Time: A Thief We All Come to Know

During these turbulent times in the market, when volatility reigns supreme, measuring time is virtually impossible. How do we set a “time-post” down from which we can get our bearings?

Time: A Thief We All Come to Know

It is a very strange relationship that we have with time.

When we are young, we can’t wait to “grow up.” This is in sharp contrast to when we are older – reflecting the wrong moves that could easily have been made right if only we had the opportunity to “do it all over again.” The simple passage of time guarantees that we can not.

You might say that time is an “asset” whose value we often come to know – just as it is about run out.

During these turbulent times in the market, when volatility reigns supreme, measuring time is virtually impossible. How do we set a “time-post” down from which we can get our bearings? The investment landscape is being rewritten almost daily.

Technical analysts have a strong bias when it comes to time. For example, early pattern recognition can be very profitable.
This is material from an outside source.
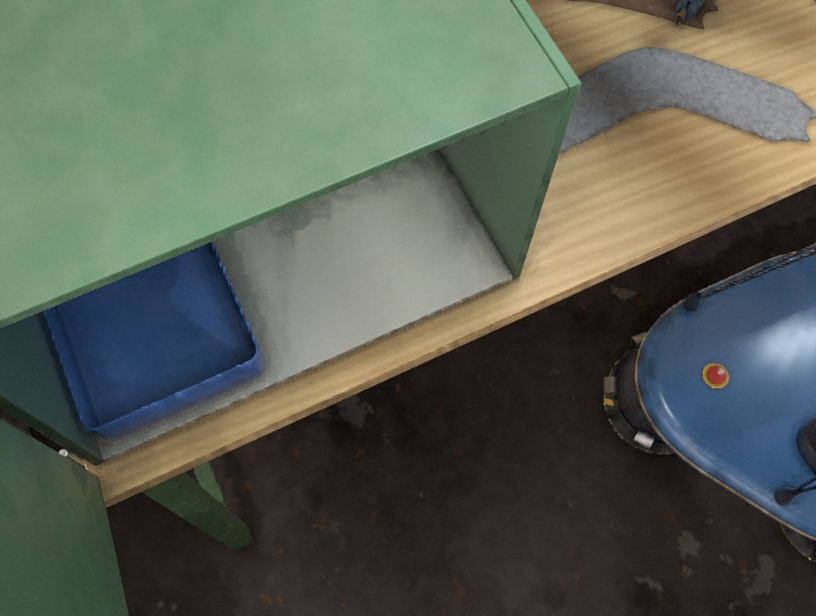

We would call this “timely.”

However, if patterns form and stocks react accordingly, and we do not, we would call this “not in time.” So there it is – we need to be early, or we are too late.

But how does this guide us now, when the markets are gyrating like a kangaroo on a pogo stick?

Conviction.

We have or soon will “run out of time” when it comes to our long term waltz with the “debt devil.” It is time to choose a side.
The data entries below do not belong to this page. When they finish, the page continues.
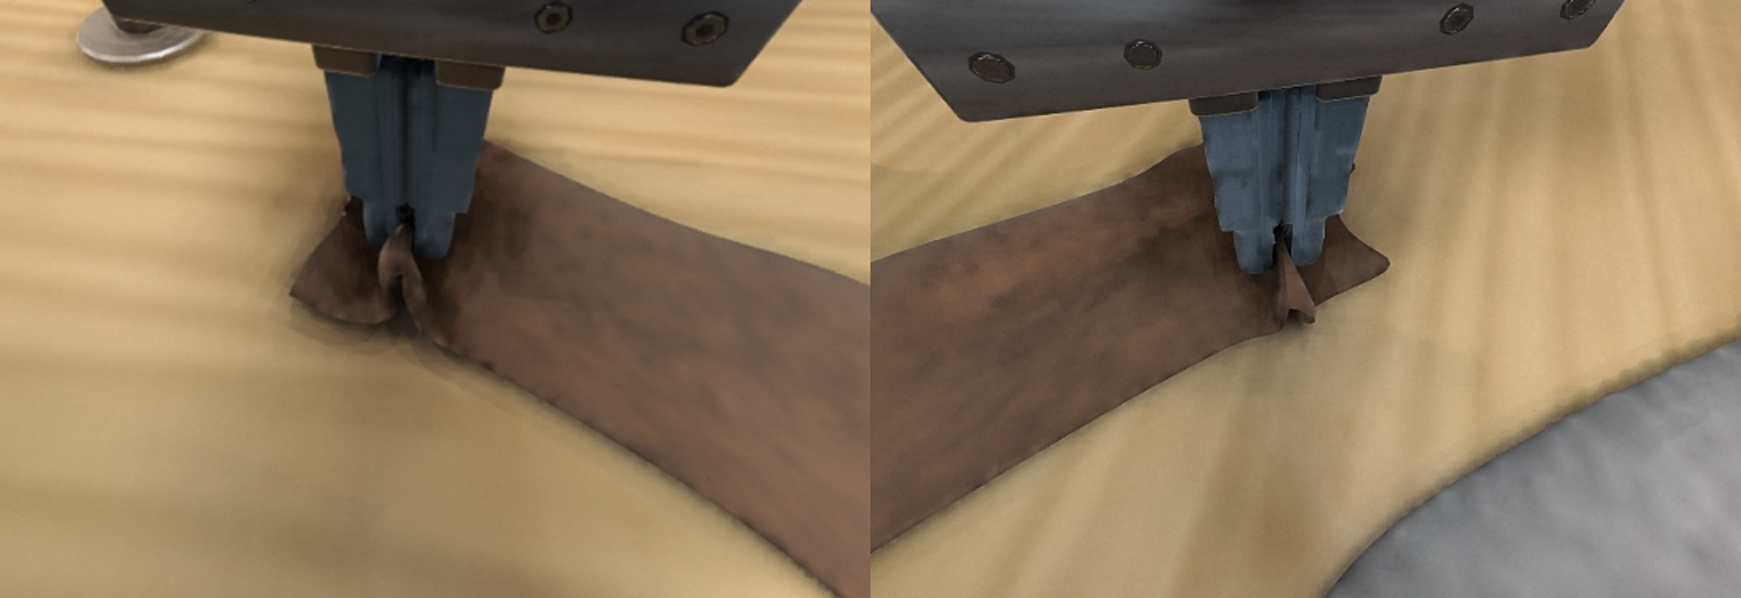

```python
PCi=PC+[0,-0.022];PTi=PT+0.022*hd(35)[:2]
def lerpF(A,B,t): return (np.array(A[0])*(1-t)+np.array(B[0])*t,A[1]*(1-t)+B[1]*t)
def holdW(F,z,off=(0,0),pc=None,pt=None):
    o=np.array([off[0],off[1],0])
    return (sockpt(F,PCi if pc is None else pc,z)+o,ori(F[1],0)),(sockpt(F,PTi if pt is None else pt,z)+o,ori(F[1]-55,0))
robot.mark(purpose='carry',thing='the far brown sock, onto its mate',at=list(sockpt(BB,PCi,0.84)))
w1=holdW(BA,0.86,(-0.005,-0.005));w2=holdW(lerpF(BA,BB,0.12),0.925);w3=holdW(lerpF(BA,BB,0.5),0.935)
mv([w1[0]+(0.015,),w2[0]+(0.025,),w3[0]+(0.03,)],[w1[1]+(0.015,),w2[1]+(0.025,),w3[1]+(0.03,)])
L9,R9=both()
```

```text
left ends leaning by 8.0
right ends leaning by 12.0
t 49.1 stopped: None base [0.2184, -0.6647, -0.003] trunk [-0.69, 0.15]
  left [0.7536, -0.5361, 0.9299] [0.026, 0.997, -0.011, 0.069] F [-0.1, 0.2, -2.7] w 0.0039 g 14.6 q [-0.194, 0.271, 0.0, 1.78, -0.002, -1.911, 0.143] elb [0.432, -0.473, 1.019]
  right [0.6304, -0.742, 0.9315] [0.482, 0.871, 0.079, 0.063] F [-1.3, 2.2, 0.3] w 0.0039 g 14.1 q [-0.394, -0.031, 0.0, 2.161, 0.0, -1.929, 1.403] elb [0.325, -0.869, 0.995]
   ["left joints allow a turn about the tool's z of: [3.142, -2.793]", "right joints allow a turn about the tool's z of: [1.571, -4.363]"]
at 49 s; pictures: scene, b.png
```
The easy choice, and by far the most widely accepted one, is to find comfort that a problem deferred is a problem solved. Sure, this strategy has defined the last decade without any outward consequence. Exponential debt acceleration has become accepted as a modern economic “fact of life.”

All boats, from the smallest of rowboats to the largest of supertankers, have one thing in common: They can easily take on a little bit of water without sinking. Sinking only happens when the “water” overwhelms the “boat.”
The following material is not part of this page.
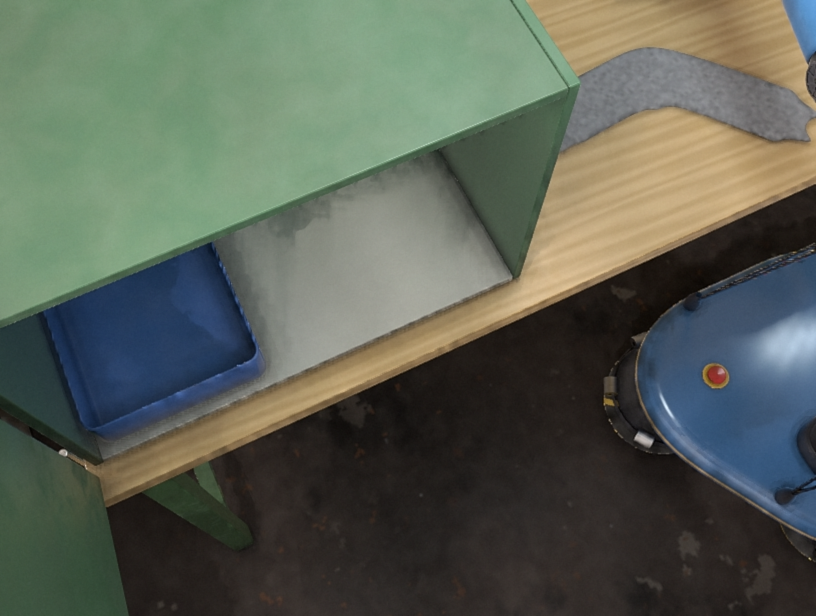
Ask yourself the hard question and answer it honestly: “How much water (debt) is there in my economic boat (household)?”

Am I floating, or am I sinking?

How much “time” do I have left?

Time becomes a “thief” when we start to make financial decisions that ignore reality.

For example, the decade long marathon of financial nirvana that resulted in a quadrupling of the Dow has resulted in a degree of financial complacency that is as dangerous as it is foolish.

The best and brightest financial minds are almost cavalier in their assessment of the current market conditions. Some say, “Buy the Dip.” It has worked every time in the past.”

Hmmm, there is that word again – time.

I can think of one modern-day investor who understands time: John Paulson. Remember him? He’s the guy who bet that the value of US homes, which had gone up in value year after year after year, actually had a good chance of being worthless….turns out he was right. There was a movie made about it called “The Big Short,” based on a book by financial writer, and former Saloman Bros. bond salesman, Michael Lewis.

Another excellent reference (which took me the better part of a year to read) about the collapse of credit markets is noted below. It is an exhaustive report that is well worth reading if you have “time.”

Occam’s razor dictates that the simplest solution is often the one that is correct.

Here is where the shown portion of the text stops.